Zarządzanie firmą, działem, grupą czy projektem, to często seria szybko następujących po sobie zdarzeń. Zdarzeniom tym często towarzyszy duża ilość niewiadomych, zmiennych i nieprzewidzianych zwrotów akcji, których nawet jeżeli się czasami spodziewamy, to niekoniecznie w tym miejscu oraz w tym czasie, w którym się pojawiają. Wbrew pozorom, wiele efektów naszych biznesowych starań cechuje się dużym stopniem przypadkowości. Zarządzający oraz uczestnicy tych procesów są więc skazani na pracę pod presją czasu, na pracę w stresie i niepewności. Choć to właśnie między innymi w tym celu należy doskonalić kompetencje psychospołeczne, to ich świadome wykorzystywanie kiedy pracujemy na podwyższonych obrotach, niekoniecznie musi być łatwe lub w ogóle możliwe. Dorzućmy do nich wszystkie inne kompetencje, z których chcemy lub powinniśmy korzystać na bieżąco, wszelką inną wiedzę związaną z przyjętymi aktualnie do realizacji strategiami i wdrażanymi modelami biznesowymi i na przykład trendami za którymi próbujemy nadążać. Uzyskamy wtedy ogromny wachlarz informacji i umiejętności, którego użycie jest sporą sztuką nawet dla wytrawnego umysłu. Przyswajanie kompetencji i wiedzy możemy oczywiście rozdzielić między szereg różnych osób według określonego klucza. Niekiedy nie mamy innego wyjścia. Jednak jeżeli dysproporcje w umiejętnościach poszczególnych członków zespołu będą zbyt duże, to choć będziemy czerpać siłę z różnorodności takich grup, możemy nie uniknąć sporych nakładów czasu na wzajemną komunikację oraz jakość uzyskiwanych wyników pracy.

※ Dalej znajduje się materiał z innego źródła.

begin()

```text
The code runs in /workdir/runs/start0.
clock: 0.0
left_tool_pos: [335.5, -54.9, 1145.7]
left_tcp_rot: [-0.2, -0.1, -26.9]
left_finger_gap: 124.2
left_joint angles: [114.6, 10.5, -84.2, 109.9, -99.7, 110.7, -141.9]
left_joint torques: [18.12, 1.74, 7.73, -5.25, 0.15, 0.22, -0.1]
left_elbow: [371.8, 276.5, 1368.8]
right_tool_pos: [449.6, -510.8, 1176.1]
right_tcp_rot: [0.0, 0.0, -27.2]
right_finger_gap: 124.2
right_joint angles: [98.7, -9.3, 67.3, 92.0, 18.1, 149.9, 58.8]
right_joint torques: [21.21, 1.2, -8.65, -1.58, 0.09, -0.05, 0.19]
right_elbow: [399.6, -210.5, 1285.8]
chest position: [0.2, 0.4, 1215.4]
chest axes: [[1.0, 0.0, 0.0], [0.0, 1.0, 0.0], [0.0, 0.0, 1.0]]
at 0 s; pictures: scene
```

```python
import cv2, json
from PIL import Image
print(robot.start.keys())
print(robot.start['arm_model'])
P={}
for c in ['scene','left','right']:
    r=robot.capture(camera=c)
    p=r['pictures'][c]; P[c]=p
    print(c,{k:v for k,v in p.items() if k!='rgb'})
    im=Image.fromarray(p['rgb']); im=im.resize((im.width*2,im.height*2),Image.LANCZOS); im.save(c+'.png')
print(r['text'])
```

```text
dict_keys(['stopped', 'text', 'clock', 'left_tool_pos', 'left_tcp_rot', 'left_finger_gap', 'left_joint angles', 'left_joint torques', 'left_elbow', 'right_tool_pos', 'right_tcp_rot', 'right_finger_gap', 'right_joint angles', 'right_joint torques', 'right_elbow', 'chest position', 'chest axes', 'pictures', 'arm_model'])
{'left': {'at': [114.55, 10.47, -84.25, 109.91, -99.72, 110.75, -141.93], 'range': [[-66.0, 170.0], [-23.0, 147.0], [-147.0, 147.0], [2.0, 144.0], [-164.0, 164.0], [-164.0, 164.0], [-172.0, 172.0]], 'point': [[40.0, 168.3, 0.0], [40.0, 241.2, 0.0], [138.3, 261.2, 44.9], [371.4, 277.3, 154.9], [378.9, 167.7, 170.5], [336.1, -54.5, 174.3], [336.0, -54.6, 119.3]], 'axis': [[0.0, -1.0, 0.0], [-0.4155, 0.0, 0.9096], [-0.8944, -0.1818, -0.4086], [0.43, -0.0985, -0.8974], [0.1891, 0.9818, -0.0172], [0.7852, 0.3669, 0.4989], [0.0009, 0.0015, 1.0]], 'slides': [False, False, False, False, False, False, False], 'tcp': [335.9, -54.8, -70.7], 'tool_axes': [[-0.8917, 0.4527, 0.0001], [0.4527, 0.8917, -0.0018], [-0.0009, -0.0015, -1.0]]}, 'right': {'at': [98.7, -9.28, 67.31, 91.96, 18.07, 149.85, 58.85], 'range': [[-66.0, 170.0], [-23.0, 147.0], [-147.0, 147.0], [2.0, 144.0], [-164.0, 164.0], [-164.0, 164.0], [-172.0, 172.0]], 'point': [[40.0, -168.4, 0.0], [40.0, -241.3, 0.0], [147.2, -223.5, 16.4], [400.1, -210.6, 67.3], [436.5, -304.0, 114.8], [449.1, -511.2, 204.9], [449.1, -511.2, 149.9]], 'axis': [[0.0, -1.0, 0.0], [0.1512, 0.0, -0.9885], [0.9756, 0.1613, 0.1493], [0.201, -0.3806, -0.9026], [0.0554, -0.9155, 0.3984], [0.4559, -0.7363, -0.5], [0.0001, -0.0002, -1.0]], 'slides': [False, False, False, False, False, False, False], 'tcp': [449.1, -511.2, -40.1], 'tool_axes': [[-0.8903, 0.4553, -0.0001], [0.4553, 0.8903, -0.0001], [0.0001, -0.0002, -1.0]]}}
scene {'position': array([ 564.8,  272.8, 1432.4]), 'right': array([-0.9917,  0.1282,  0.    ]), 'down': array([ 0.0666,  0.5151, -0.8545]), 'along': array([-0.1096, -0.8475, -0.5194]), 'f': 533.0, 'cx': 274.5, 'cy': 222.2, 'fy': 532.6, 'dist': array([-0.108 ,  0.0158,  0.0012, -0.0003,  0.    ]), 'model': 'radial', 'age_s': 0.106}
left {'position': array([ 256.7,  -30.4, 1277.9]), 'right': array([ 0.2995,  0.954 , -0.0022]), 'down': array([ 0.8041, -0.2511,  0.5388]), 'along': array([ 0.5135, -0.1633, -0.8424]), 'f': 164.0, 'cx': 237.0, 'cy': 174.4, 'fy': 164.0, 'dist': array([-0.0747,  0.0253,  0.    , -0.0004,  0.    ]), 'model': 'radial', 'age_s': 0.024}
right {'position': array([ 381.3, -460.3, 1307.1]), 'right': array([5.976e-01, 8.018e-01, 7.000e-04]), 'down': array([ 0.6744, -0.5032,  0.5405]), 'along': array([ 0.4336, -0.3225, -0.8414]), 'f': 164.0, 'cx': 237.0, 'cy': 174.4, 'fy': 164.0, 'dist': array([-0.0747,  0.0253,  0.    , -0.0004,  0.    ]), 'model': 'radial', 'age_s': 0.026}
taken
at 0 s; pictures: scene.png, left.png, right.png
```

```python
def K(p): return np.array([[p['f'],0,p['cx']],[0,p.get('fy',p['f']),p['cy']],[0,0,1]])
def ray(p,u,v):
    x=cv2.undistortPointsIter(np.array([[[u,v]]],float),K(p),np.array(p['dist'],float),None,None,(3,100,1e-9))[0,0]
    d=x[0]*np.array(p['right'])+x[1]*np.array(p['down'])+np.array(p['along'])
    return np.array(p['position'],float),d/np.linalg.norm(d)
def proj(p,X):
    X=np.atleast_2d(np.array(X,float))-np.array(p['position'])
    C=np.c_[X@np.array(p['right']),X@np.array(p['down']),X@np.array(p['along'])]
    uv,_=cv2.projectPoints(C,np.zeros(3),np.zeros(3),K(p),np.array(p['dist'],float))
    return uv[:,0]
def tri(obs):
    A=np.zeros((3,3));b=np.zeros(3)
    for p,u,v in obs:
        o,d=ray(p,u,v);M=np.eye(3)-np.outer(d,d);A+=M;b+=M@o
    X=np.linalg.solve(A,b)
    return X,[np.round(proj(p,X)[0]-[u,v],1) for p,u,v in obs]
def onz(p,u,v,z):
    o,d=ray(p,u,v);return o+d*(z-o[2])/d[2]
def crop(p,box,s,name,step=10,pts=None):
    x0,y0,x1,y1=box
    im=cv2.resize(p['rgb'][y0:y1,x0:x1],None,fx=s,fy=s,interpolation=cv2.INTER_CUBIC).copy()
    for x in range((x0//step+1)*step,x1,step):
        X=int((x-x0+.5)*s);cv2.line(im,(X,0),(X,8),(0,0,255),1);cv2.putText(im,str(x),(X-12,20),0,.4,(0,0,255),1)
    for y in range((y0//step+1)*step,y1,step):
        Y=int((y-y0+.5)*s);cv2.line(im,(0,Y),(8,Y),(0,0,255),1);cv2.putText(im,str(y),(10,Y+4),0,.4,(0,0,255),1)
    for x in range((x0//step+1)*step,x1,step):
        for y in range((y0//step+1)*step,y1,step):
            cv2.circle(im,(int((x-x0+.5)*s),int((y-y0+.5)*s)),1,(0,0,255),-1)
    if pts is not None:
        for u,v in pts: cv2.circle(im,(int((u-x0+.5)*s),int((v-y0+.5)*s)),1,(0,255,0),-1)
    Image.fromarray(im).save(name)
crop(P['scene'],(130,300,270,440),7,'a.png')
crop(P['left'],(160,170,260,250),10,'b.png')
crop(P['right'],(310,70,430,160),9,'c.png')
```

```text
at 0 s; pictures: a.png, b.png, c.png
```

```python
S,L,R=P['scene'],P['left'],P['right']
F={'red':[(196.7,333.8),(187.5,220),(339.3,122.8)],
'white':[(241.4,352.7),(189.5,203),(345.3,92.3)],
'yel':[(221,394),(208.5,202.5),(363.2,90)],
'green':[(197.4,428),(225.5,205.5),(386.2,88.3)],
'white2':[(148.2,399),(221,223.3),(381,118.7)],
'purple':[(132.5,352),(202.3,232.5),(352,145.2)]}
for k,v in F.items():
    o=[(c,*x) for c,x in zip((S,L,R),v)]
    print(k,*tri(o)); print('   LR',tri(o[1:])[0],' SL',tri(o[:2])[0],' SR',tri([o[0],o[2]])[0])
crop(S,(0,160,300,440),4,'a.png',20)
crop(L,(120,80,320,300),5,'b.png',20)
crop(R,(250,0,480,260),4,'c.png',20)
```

Wyobraź sobie, że pracujesz w sporych rozmiarów zespole i próbujesz z całą grupą zrealizować w trybie pilnym jakieś bardzo poważne zadanie, w którym na dodatek istnieje określony konflikt interesów. Czy uda Ci się w ferworze pracy i licznych dyskusji pamiętać o wszystkich szczegółach profesjonalnej wiedzy technicznej oraz równocześnie zaangażować się w słuchanie zdania innych, bycie skłonnym do kompromisów, nie koncentrowanie się wyłącznie na własnym zdaniu i pamiętanie o spójności z aktualnymi celami organizacji? Czy ty oraz wszyscy członkowie ciężko pracującej grupy nie zapomnicie w takiej sytuacji o poprawnej komunikacji w grupie, zachowaniu właściwej kultury osobistej, wzajemnym wspieraniu się, panowaniu nad własnym stresem i uprzedzeniami? Czy będziecie w obliczu konieczności szybkiego oddania gotowego projektu wystarczająco kreatywni, elastyczni, zdyscyplinowani i asertywni? A czy menedżer lub lider w takiej grupie znajdzie przy okazji czas na gotowość do motywowania innych, czy zapamięta, że w grupie znajdują się osoby o różnym stażu pracy i do każdego z osobna przyłoży inny zestaw swojej wiedzy i doświadczeń? Oczywiście wyobrażam sobie sytuację idealną, w której organizacja posiada odpowiednio duży i niezwykle profesjonalnie przygotowany zespół specjalistów, menedżerów, liderów i przywódców. Firma taka, przygotowana jest zapewne nawet na nagłe i niespodziewane zwroty akcji, które potrafi rozwiązywać niemal intuicyjnie, dzięki ogromnemu zasobowi umiejętności zarówno twardych jak i miękkich. Sęk w tym, że takie organizacje, moim zdaniem, istnieją częściej w teorii. A jeżeli istnieją w rzeczywistości to nie spotykamy ich zbyt często.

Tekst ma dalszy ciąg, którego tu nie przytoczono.